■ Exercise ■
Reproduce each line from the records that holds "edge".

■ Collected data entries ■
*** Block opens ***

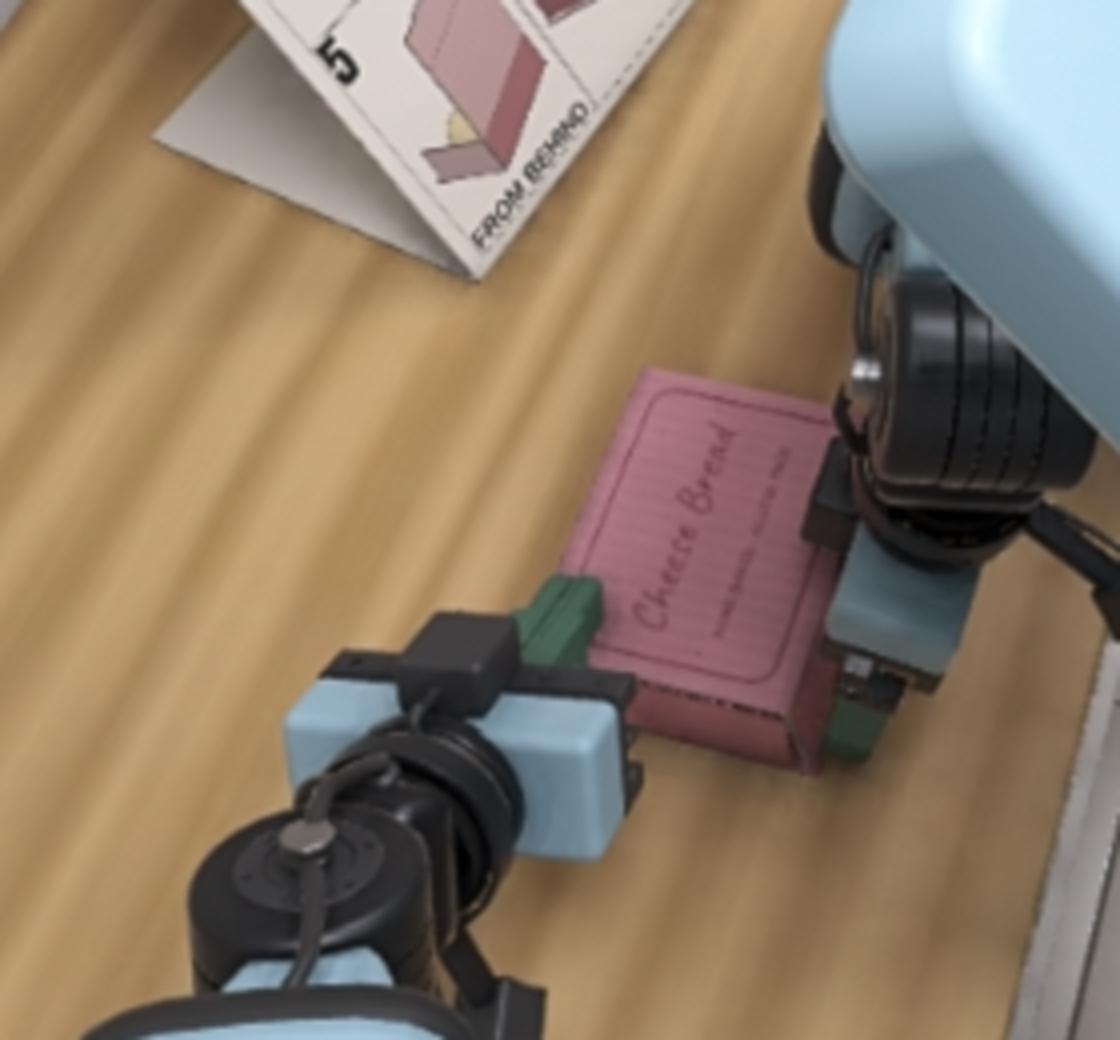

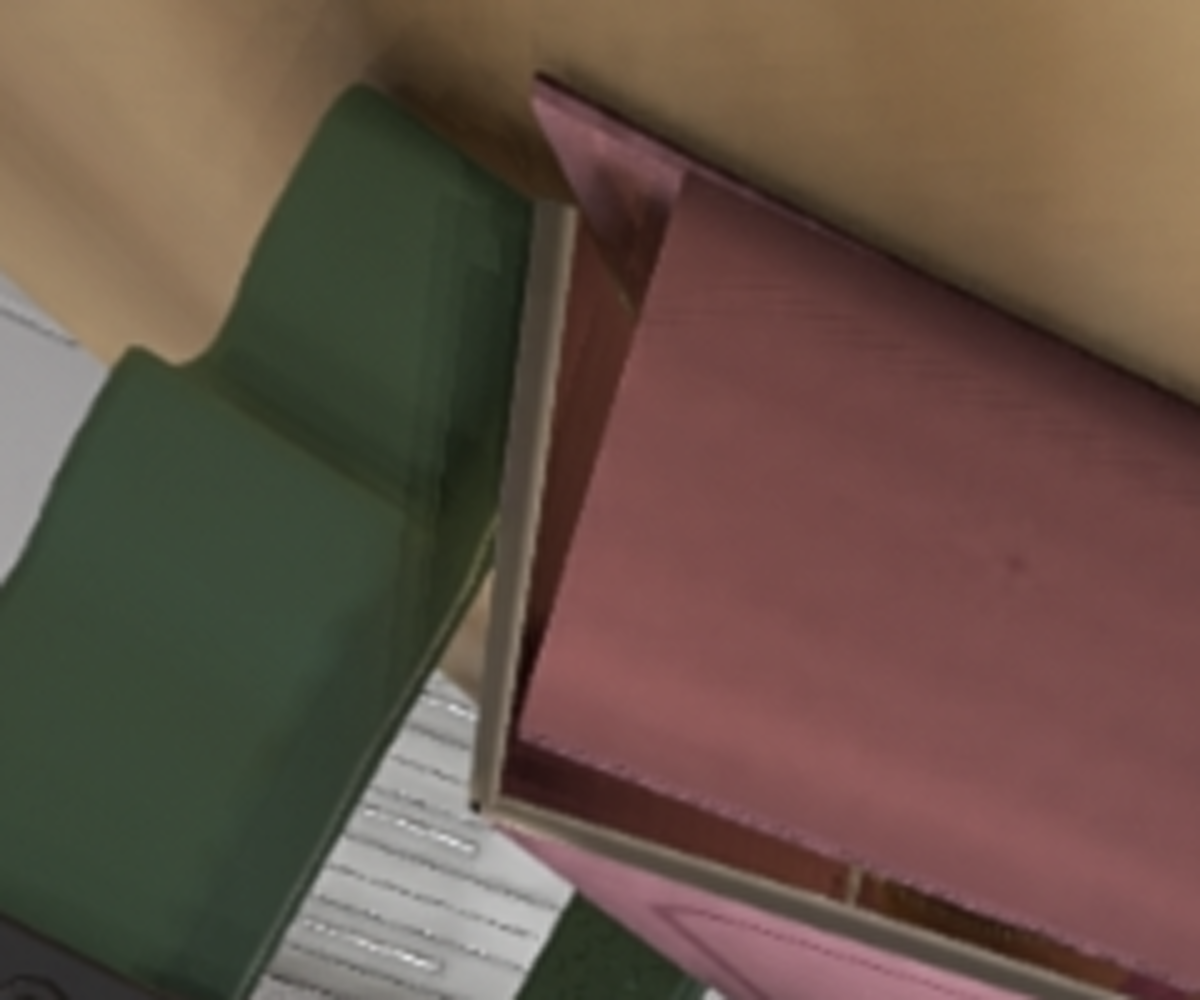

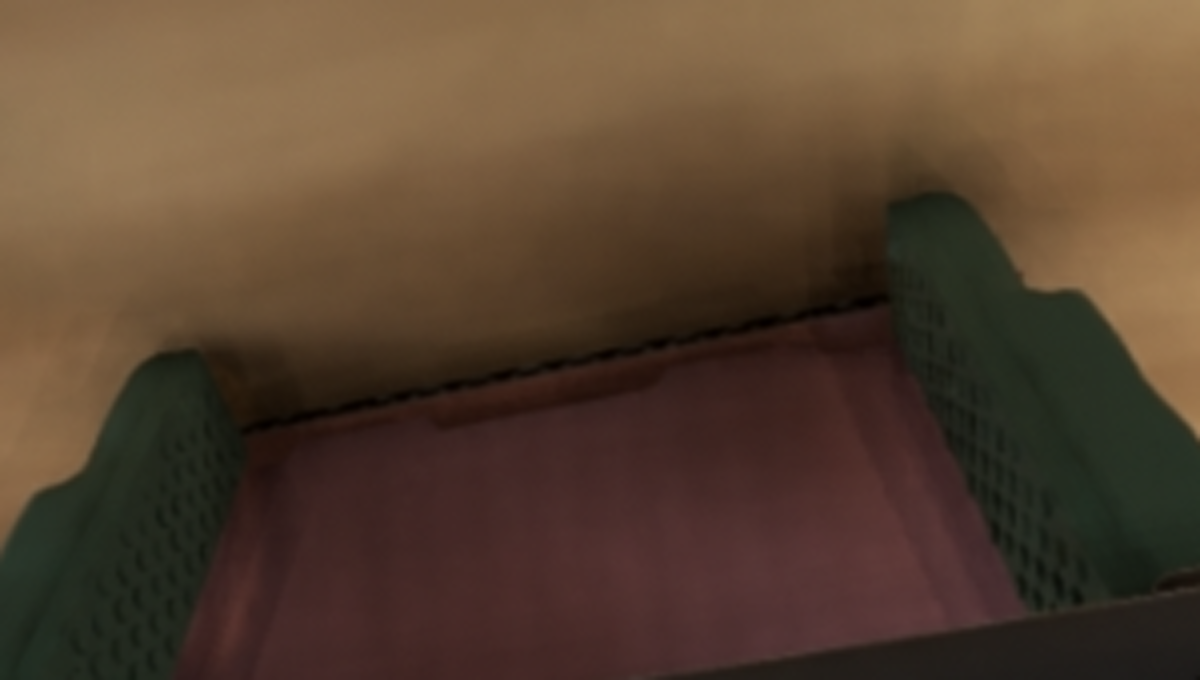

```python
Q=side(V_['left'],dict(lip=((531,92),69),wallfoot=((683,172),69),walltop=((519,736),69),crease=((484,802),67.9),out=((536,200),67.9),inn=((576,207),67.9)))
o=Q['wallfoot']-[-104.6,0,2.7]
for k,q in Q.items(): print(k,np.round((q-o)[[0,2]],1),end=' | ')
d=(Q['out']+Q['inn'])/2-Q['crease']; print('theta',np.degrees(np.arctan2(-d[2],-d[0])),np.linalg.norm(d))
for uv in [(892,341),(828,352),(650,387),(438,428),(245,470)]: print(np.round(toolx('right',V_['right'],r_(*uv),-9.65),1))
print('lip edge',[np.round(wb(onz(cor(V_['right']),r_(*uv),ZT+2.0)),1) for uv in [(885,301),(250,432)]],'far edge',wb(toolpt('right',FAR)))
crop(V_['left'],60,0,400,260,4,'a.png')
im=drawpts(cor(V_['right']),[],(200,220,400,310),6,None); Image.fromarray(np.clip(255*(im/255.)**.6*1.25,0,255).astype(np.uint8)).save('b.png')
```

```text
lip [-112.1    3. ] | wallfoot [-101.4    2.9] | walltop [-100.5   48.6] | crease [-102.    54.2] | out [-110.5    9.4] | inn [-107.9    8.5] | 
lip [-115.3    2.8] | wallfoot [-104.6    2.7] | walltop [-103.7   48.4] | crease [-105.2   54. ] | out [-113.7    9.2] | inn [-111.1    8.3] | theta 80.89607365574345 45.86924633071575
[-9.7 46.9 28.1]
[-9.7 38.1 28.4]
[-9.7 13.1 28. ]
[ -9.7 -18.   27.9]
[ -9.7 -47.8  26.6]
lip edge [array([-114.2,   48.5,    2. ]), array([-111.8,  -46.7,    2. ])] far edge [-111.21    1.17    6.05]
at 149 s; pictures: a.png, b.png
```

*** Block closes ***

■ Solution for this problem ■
print('lip edge',[np.round(wb(onz(cor(V_['right']),r_(*uv),ZT+2.0)),1) for uv in [(885,301),(250,432)]],'far edge',wb(toolpt('right',FAR)))
lip edge [array([-114.2,   48.5,    2. ]), array([-111.8,  -46.7,    2. ])] far edge [-111.21    1.17    6.05]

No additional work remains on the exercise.